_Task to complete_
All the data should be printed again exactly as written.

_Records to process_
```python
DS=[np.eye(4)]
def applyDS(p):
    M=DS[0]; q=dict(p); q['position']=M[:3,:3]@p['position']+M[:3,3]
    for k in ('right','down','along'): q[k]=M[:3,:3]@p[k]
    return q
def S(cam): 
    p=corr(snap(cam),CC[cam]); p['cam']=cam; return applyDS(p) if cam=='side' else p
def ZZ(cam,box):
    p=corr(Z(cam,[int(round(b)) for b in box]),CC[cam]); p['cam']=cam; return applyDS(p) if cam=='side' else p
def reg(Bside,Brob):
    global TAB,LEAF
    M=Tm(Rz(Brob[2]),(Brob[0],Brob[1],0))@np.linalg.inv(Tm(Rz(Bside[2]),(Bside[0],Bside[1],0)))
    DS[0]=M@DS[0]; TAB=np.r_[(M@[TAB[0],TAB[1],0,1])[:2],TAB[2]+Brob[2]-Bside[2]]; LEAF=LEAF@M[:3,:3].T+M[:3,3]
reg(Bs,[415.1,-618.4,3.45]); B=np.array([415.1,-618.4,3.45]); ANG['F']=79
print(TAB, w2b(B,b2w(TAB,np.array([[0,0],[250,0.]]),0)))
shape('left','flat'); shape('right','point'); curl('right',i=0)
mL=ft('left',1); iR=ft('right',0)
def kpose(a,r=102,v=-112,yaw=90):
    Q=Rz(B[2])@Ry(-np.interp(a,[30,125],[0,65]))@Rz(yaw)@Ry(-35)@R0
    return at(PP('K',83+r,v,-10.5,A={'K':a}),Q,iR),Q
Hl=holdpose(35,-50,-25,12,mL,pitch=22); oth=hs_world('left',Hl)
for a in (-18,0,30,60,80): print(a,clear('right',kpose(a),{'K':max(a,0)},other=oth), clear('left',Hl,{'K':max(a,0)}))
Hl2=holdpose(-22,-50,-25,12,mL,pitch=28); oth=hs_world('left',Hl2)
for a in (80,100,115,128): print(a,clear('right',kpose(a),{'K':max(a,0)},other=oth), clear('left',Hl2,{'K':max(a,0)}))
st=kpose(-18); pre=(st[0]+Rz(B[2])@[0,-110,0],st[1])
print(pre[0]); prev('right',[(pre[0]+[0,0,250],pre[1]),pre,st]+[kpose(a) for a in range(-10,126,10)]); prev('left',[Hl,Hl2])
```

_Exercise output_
```python
DS=[np.eye(4)]
def applyDS(p):
    M=DS[0]; q=dict(p); q['position']=M[:3,:3]@p['position']+M[:3,3]
    for k in ('right','down','along'): q[k]=M[:3,:3]@p[k]
    return q
def S(cam): 
    p=corr(snap(cam),CC[cam]); p['cam']=cam; return applyDS(p) if cam=='side' else p
def ZZ(cam,box):
    p=corr(Z(cam,[int(round(b)) for b in box]),CC[cam]); p['cam']=cam; return applyDS(p) if cam=='side' else p
def reg(Bside,Brob):
    global TAB,LEAF
    M=Tm(Rz(Brob[2]),(Brob[0],Brob[1],0))@np.linalg.inv(Tm(Rz(Bside[2]),(Bside[0],Bside[1],0)))
    DS[0]=M@DS[0]; TAB=np.r_[(M@[TAB[0],TAB[1],0,1])[:2],TAB[2]+Brob[2]-Bside[2]]; LEAF=LEAF@M[:3,:3].T+M[:3,3]
reg(Bs,[415.1,-618.4,3.45]); B=np.array([415.1,-618.4,3.45]); ANG['F']=79
print(TAB, w2b(B,b2w(TAB,np.array([[0,0],[250,0.]]),0)))
shape('left','flat'); shape('right','point'); curl('right',i=0)
mL=ft('left',1); iR=ft('right',0)
def kpose(a,r=102,v=-112,yaw=90):
    Q=Rz(B[2])@Ry(-np.interp(a,[30,125],[0,65]))@Rz(yaw)@Ry(-35)@R0
    return at(PP('K',83+r,v,-10.5,A={'K':a}),Q,iR),Q
Hl=holdpose(35,-50,-25,12,mL,pitch=22); oth=hs_world('left',Hl)
for a in (-18,0,30,60,80): print(a,clear('right',kpose(a),{'K':max(a,0)},other=oth), clear('left',Hl,{'K':max(a,0)}))
Hl2=holdpose(-22,-50,-25,12,mL,pitch=28); oth=hs_world('left',Hl2)
for a in (80,100,115,128): print(a,clear('right',kpose(a),{'K':max(a,0)},other=oth), clear('left',Hl2,{'K':max(a,0)}))
st=kpose(-18); pre=(st[0]+Rz(B[2])@[0,-110,0],st[1])
print(pre[0]); prev('right',[(pre[0]+[0,0,250],pre[1]),pre,st]+[kpose(a) for a in range(-10,126,10)]); prev('left',[Hl,Hl2])
```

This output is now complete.